For Mark Karpeles, the former CEO of the shuttered Mt. Gox bitcoin exchange, the hits just keep on coming, this time from more than 6,000 miles away. An Illinois court in a Memorandum Opinion and Order issued on March 12 has denied Karpeles the chance to make a class action complaint in which he is named as a defendant go away, despite the fact that the infamous cryptocurrency exchange was based in Tokyo.
Judge Gary Feinerman ruled that the class action complaint, which was introduced by former customers of Mt. Gox who claim they suffered financial losses, was within the proper jurisdiction and therefore won’t be dismissed. The latest blow by the Illinois Northern District Court comes as Karpeles awaits his fate from a Tokyo court whose ruling on embezzlement charges lodged against the disgraced executive is expected in the coming days.
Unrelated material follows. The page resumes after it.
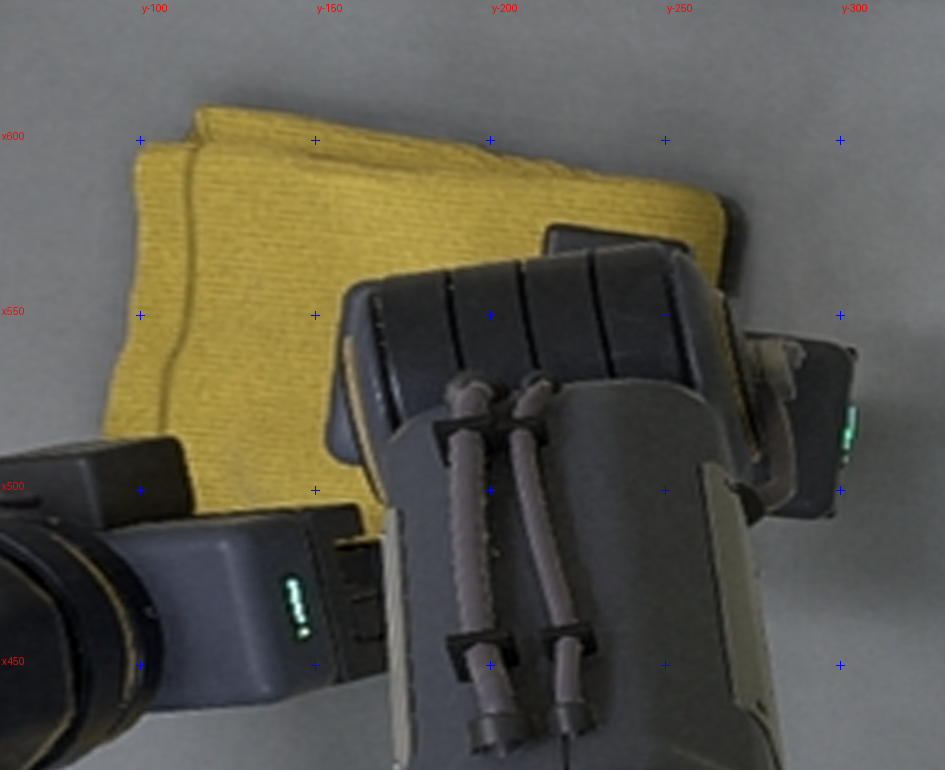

Karpeles may have seen this coming, as earlier this year the court advised the parties involved in the complaint to “proceed on the assumption that Defendant Karpeles’s motion to dismiss will be denied.” The former Mt. Gox CEO had argued that the Illinois court lacked personal jurisdiction over the allegations against him. Plaintiffs Gregory Greene and Anthony Motto are both Illinois residents.
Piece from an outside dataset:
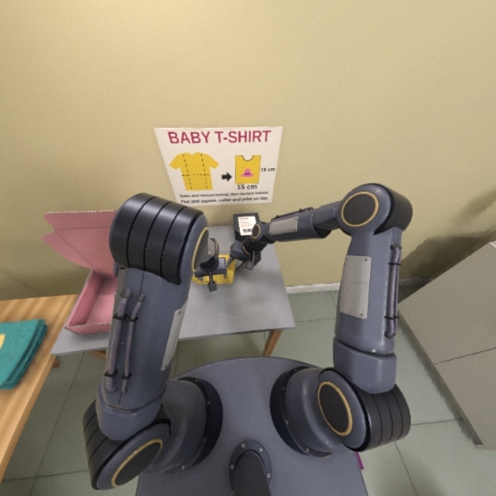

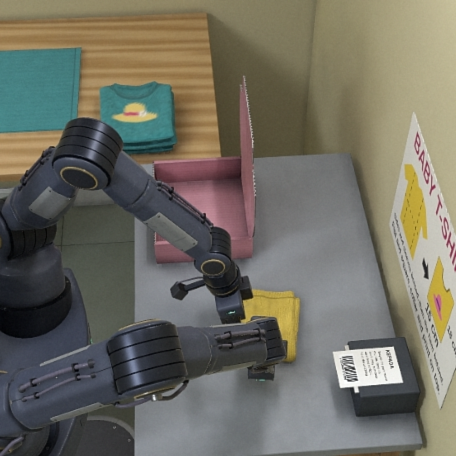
Mt. Gox, which rocked the industry when it filed for bankruptcy in 2014, was domiciled in Japan, which is where the “alleged wrongful conduct took place,” according to the defense team . The exchange was neither registered nor did it have any offices in Illinois. In fact, Karpeles had never even set foot in the state. Karpeles maintained that he did not personally engage with them in their communication with the exchange despite the plaintiffs’ claims otherwise.
Not so fast, says the judge to the defendant.
“Although neither Karpeles nor Mt. Gox directed advertising specifically toward Illinois or even the United States, users could view information touting the exchange’s sophistication and security on Mt. Gox’s website. Greene and Motto, both Illinois residents, relied on those representations when they created their Mt. Gox accounts in 2012 and early 2014, respectively,” according to the ruling .
In fact, out of nearly half-a-million addresses tied to Mt. Gox accounts, more than 7,000 or approximately 1.5% of them originated in Illinois. It was Mt. Gox’s “virtual presence” in the state of Illinois that prove the plaintiffs’ “contacts with the exchange were not random, isolated, or
fortuitous.” The ruling explains:
“Even if the Illinois market was “simply one among many, a place of no particular interest to [him],” Karpeles “purposefully availed [him]self” of that market by operating an exchange that generated thousands of Illinois accounts and by purporting to safeguard the assets of Greene, Motto, and the other Illinois users.”
Plaintiff Greene, in particular, had complained to Mt. Gox as early as 2013 after experiencing delays while trying to withdraw bitcoins, which Karpeles allegedly maintained was a function of user backlog. Greene even proceeded to attempt to deposit $1,000 into his account from an Illinois bank, which never arrived.
Soon after, withdrawals were suspended after it became evident the cryptocurrency exchange was hacked, and bitcoins were stolen. While an isolated event, this debacle does provide some insight into why some banks are hesitant to operate in this space.
Meanwhile, as a result of the criminal proceedings unfolding in Japan, Karpeles is currently prohibited from leaving the country.